歐陽很奇怪,為什麼血也有金玉一樣顏色的。雖然他沒有見過金玉是什麼樣子,不過想起來應該不是金色就是玉色,再或者兩者中和一下也就是了。金玉一樣的血?沒有見過。
莫非也有和人不一樣的東西存在?
“是什麼血?”
“人血。”
“人血怎麼會是金玉的顏色?”
“有的。”
“哪裏有?”
“十七年前就有過。”
“十七年前?”歐陽低頭想了一下說,“是不是你告訴我的‘二十四綱’被滅的兩年前?”
“對!”
唐本草說了一個“對”字之後突然轉過來看著歐陽。太陽已經到了正當頭,唐本草就這樣踩在自己的影子上看歐陽。
“你剛才說什麼?”
“我說是不是‘二十四綱’被滅的兩年前。”
“不錯!”
“你剛才已經回答了。”
“應該沒有錯了!”
“你到底在說什麼?”歐陽歪著脖子盯著唐本草的嘴,如果歐陽的眼睛能有殺氣的話,唐本草的唇已經被割成了幾十片,“什麼對、不錯、應該就是?”
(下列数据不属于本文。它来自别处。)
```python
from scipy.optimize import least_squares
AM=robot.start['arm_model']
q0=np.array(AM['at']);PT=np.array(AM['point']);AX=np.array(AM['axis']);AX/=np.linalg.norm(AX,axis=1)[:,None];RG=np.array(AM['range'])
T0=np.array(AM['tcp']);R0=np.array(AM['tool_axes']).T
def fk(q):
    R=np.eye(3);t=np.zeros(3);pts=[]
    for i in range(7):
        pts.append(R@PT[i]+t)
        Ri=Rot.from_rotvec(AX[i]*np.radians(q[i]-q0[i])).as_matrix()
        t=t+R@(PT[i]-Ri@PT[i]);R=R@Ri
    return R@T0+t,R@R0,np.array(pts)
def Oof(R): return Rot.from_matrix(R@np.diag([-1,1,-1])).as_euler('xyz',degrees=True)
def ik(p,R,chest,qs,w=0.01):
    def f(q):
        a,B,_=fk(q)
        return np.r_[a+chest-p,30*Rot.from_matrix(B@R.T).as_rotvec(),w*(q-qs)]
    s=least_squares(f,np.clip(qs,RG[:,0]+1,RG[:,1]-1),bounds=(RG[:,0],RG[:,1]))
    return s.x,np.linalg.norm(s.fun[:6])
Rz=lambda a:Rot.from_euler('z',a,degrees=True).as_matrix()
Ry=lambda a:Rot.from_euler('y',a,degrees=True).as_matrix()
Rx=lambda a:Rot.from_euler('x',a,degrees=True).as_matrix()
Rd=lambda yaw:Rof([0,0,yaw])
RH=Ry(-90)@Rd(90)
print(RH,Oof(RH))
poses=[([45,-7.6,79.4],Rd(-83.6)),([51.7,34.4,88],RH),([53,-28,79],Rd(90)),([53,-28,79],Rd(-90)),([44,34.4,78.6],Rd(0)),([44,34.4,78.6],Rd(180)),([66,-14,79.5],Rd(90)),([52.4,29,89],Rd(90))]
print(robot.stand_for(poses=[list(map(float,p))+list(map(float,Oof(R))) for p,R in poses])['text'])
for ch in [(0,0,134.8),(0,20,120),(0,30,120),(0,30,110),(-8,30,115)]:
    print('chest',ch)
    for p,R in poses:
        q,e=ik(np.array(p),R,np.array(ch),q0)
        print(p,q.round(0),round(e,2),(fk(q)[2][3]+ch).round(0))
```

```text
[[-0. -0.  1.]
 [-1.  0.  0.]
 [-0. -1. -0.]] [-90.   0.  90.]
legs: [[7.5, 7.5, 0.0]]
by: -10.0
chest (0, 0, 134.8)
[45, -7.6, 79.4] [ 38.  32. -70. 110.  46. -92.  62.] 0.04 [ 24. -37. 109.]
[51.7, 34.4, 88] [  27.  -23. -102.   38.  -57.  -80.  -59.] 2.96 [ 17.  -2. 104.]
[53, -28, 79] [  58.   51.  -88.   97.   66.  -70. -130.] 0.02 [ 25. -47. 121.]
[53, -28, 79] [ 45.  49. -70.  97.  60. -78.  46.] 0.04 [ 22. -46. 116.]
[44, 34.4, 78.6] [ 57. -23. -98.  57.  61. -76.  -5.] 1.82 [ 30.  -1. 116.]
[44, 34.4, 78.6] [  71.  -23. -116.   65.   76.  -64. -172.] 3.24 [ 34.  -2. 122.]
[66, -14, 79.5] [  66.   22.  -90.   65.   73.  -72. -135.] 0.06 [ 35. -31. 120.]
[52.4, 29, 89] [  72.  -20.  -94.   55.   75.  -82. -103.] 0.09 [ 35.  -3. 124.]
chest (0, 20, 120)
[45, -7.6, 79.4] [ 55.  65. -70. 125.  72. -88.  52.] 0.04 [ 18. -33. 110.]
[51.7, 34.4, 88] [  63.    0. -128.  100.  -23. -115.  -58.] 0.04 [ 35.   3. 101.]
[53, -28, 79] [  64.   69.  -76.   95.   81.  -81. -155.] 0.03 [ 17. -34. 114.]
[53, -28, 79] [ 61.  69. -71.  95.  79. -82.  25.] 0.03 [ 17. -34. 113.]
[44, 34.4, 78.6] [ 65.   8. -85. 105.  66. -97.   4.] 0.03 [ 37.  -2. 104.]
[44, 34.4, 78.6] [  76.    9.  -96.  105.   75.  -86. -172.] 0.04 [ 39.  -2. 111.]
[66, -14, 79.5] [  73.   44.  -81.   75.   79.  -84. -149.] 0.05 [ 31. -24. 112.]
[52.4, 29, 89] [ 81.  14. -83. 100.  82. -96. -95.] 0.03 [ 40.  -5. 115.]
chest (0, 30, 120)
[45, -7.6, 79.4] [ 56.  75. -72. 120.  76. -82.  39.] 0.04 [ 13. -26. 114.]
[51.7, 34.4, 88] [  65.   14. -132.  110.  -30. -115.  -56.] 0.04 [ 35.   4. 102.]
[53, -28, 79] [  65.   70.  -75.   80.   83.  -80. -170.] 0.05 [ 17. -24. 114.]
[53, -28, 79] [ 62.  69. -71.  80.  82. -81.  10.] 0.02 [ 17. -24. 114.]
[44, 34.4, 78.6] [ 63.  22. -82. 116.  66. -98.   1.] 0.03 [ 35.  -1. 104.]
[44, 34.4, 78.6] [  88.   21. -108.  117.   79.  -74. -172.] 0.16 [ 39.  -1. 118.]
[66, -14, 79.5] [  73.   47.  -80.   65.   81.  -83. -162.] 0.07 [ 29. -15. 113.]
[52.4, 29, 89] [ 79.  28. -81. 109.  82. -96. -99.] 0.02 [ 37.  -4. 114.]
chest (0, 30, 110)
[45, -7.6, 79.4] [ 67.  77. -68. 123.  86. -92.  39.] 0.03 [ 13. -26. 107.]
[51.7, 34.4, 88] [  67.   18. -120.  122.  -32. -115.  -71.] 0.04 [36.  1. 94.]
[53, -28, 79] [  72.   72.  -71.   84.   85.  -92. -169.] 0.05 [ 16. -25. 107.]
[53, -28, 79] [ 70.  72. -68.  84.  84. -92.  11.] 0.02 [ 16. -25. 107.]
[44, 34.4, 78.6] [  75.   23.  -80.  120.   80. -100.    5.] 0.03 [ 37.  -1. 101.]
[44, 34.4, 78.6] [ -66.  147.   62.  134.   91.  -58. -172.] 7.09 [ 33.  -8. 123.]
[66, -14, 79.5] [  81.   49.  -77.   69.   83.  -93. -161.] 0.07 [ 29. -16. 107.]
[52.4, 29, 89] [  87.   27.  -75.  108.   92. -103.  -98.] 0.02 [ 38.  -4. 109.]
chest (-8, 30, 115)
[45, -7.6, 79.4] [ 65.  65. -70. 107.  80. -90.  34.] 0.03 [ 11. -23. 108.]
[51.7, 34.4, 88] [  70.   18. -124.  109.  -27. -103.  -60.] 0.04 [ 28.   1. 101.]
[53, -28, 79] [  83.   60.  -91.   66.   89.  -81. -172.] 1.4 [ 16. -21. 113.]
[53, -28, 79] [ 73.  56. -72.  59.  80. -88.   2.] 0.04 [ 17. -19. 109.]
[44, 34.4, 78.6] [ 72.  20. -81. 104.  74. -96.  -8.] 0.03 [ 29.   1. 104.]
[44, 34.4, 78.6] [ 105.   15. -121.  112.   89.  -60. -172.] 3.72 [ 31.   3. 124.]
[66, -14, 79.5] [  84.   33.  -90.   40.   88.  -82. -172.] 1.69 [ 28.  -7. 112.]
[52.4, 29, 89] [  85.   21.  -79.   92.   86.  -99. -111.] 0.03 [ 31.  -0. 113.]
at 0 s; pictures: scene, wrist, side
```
唐本草笑著躲開歐陽眼睛裏無力的進攻說:“你說的對!這個金玉一樣的血就是在‘二十四綱’被滅前的兩年。”
歐陽說:“哦?那到底是哪個人的血?”
唐本草說:“不是哪個人的,是一群人的。”
歐陽說:“一群人?這個也能量產麼?”
唐本草說:“當年父親帶著‘二十四綱’在塞外揚名立萬,然後進軍關內,在彬城遇見了一群人,這群人很奇怪,從他們時時刻刻流露出的表現看來應該是身懷絕技之人,可是他們一路上從不做別的事情,都隻是吃、喝、拉、撒、睡,然後直奔玉城而去。”
“他們去玉城做什麼?”
“家父當時也這麼想,所以留下部眾,隻帶著兩個綱目追上去像看看究竟。就這樣,一直跟到了玉城城郊。”
“沒想到令尊也是一個好奇心很強的人。”
“每個人都有好奇心的,不過好奇心小的人於事無妨,而好奇心太重就會出事。當時家父帶著兩位綱目追到玉城城郊終於被發現。家父知道多一事不如少一事,所以上前和他們交涉,想知道他們到底來玉城意欲何為。”
“嗯,這樣是對的,隻要能沒有事情就是最好的。”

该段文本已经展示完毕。